Hummus is a nutritious dip originating from the Middle East. It is called revythosaláta (ρεβυθοσαλάτα) in Greek.
Total Time
24 hours
3 cups raw dried chickpeas (or skip the soaking and cooking steps, and use 7 cups of drained tinned/canned chickpeas)
9 cups water
1 tbsp cooking oil
¾ cup (175 g) tahini (ground sesame seeds)
¾ cup (175 g) freshly squeezed lemon juice
12 cloves of garlic (peeled and roughly chopped)
½ cup extra virgin olive oil
1 tbsp salt
½ tsp freshly-ground black pepper
Soak the chickpeas in water overnight, then drain.
Gently simmer the chickpeas with the 9 cups water (generously salted) and the tablespoon of oil until very soft, but still whole (about 3 hours, or 10 minutes + cooling time if using a pressure cooker).
3 hours
Drain the chickpeas, and reserve a few cups of the cooking liquid (you will need it later).
Rinse the chickpeas with plenty of cold water. While doing so, gently rub them between your hands to release the skins—they should float away with the rinsing water. After several changes of water, and removing a majority of the skins, drain the chickpeas again.
Using a food processor (or other means), mix the lemon juice with the tahini.

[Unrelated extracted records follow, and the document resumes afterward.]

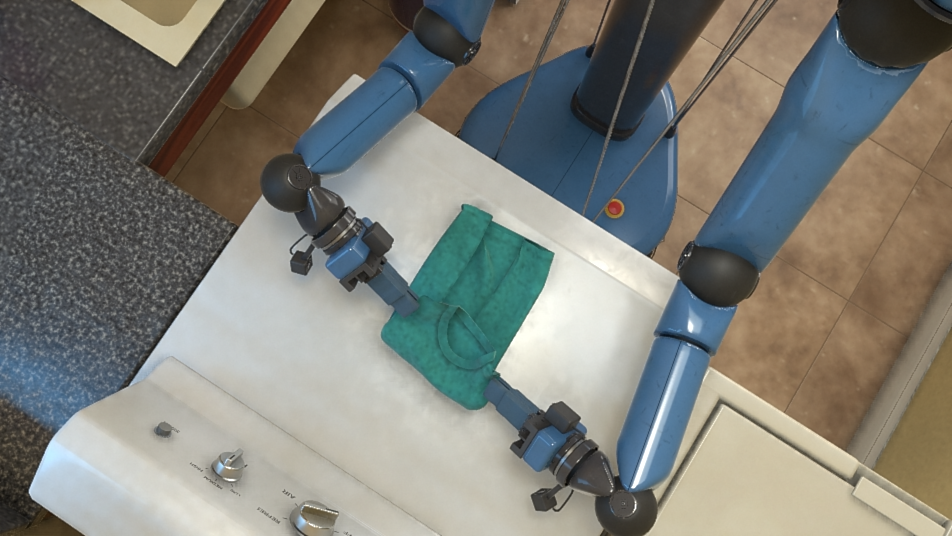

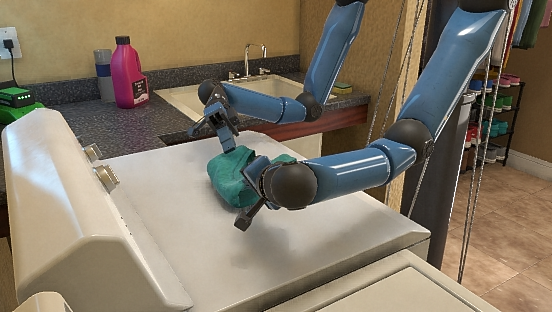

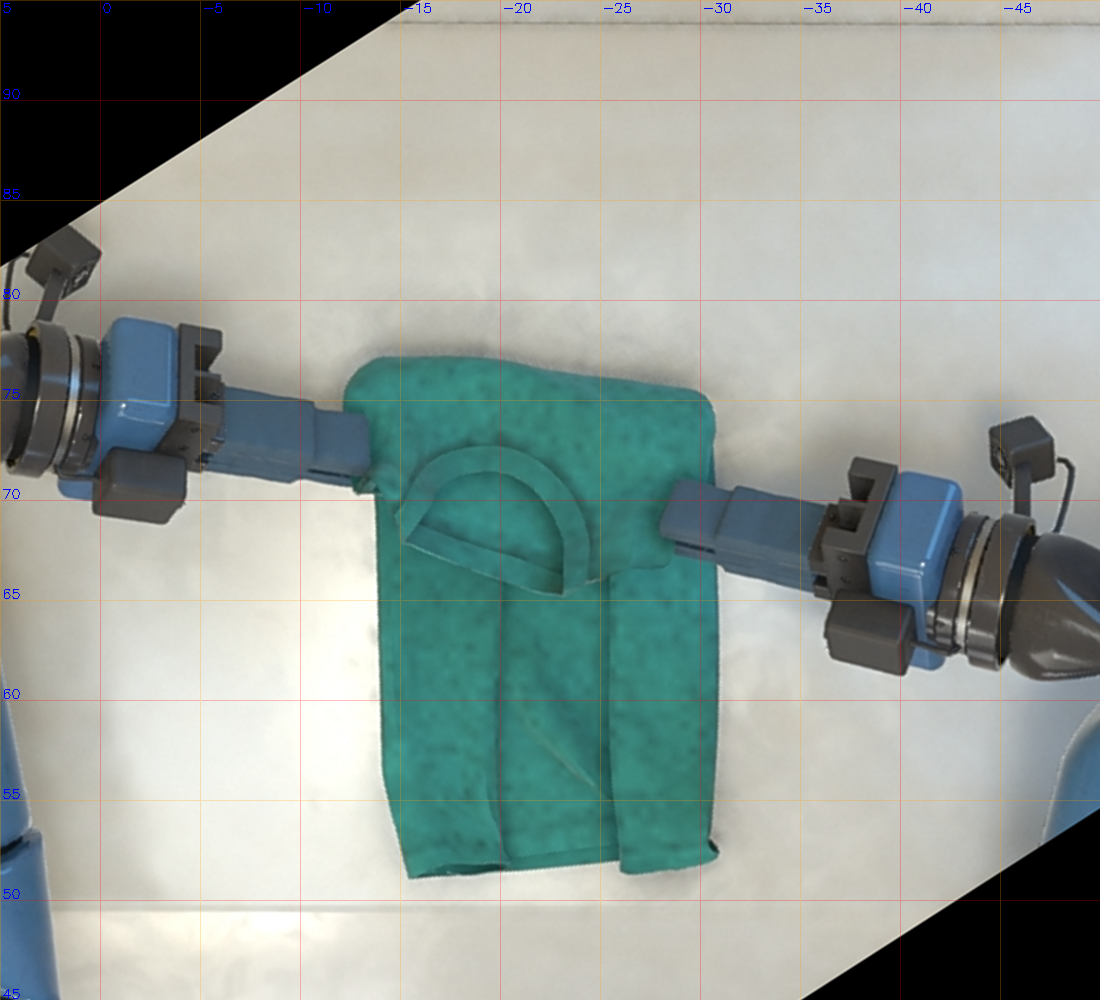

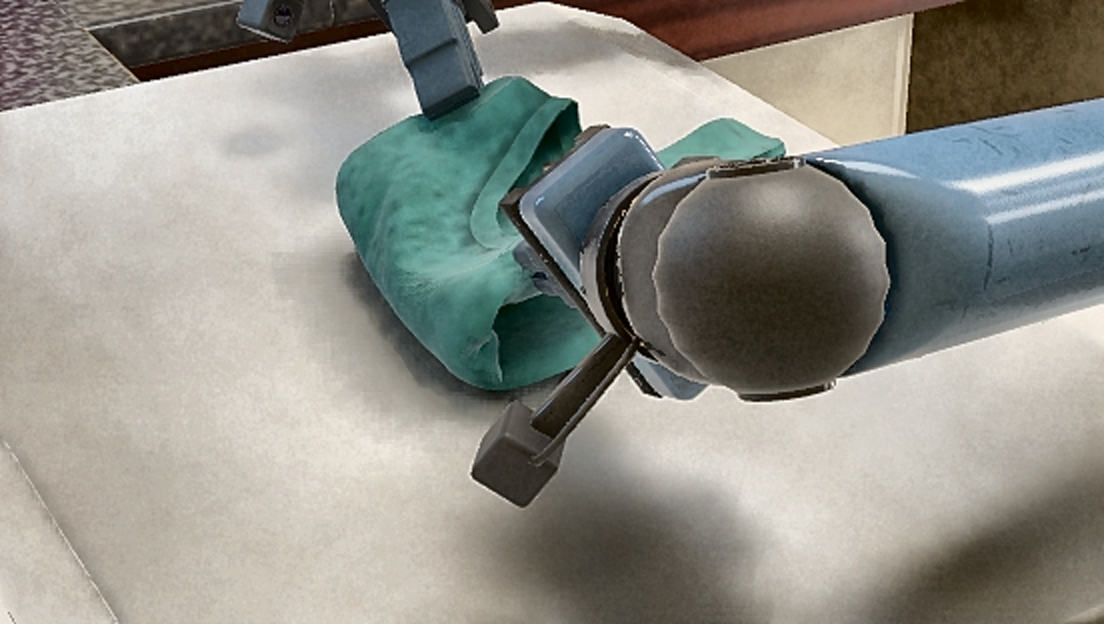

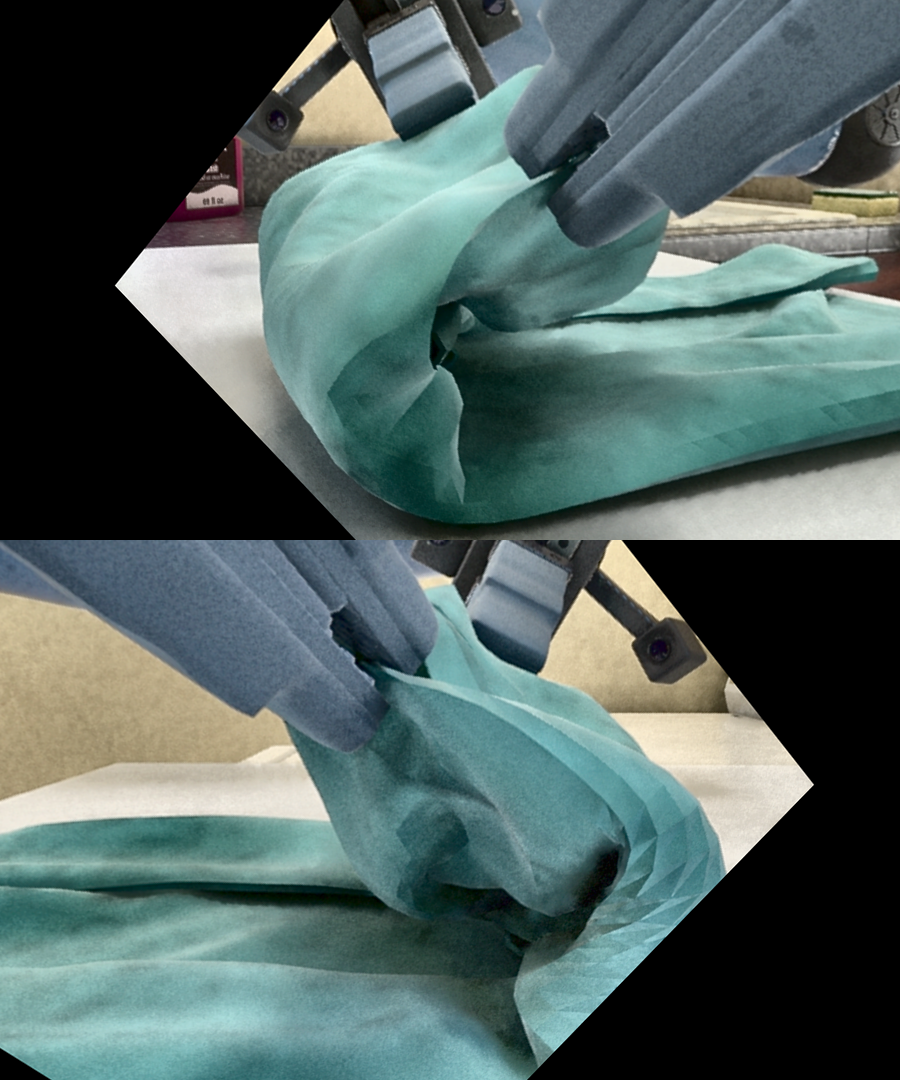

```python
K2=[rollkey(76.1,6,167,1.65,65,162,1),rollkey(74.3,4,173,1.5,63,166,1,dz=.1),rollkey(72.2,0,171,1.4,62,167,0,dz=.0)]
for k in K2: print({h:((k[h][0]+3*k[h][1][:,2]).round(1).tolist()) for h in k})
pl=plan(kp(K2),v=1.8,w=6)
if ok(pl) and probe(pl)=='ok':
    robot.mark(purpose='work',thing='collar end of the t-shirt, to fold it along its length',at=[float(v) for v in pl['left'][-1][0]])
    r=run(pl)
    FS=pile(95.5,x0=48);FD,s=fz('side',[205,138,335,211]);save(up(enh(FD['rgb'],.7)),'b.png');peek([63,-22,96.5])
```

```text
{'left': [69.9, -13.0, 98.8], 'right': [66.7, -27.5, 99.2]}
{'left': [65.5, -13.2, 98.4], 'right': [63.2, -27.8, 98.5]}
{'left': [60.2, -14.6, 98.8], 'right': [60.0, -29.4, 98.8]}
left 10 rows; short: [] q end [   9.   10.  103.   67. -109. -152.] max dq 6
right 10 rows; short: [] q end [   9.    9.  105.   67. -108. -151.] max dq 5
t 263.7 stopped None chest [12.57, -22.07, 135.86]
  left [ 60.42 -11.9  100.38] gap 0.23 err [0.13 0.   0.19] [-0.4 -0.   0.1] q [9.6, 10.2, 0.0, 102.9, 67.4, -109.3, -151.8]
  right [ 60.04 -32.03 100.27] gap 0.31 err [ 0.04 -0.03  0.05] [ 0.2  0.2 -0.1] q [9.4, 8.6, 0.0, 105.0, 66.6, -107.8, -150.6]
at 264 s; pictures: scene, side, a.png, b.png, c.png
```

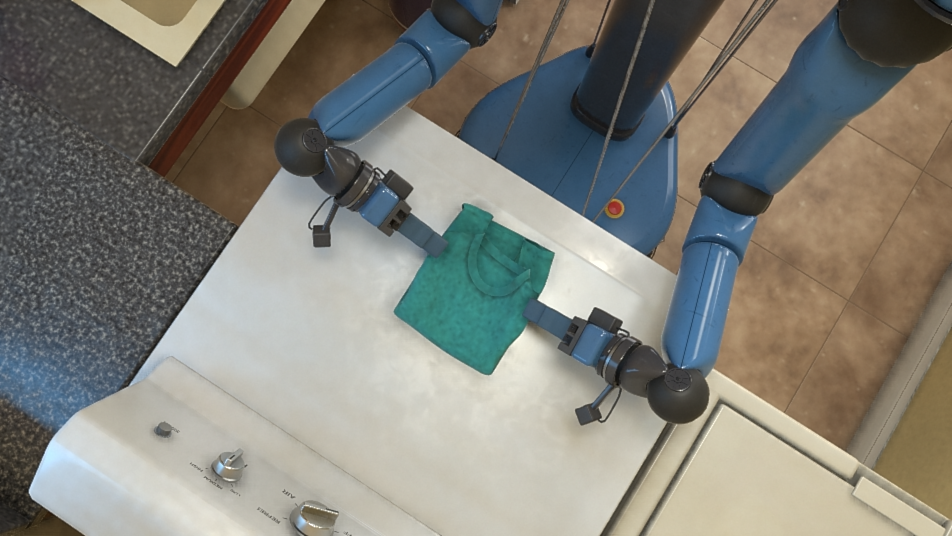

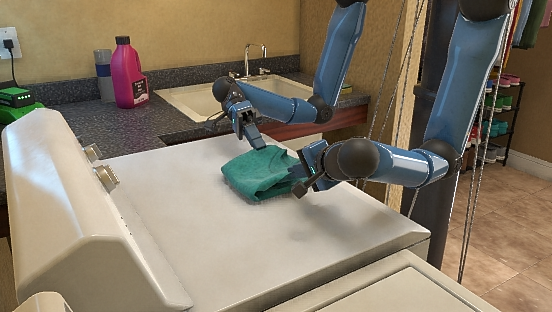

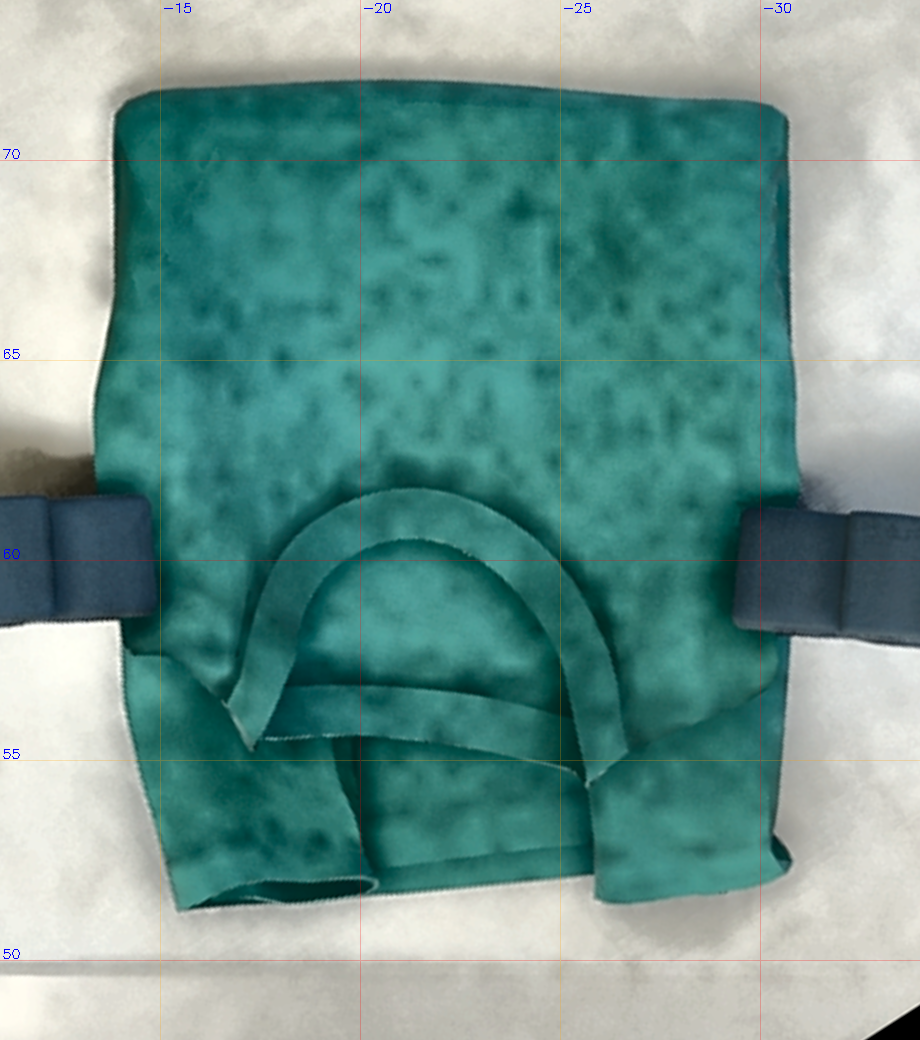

Purée (or mash) the chickpeas in batches, using the lemon juice and tahini mixture, the olive oil, and the cooking liquid as required to maintain the desired consistency (add the garlic to the batch with the olive oil, and process until smooth).
In a large bowl, using a spoon, mix the salt and pepper into the other blended ingredients (add additional cooking liquid, if still too thick).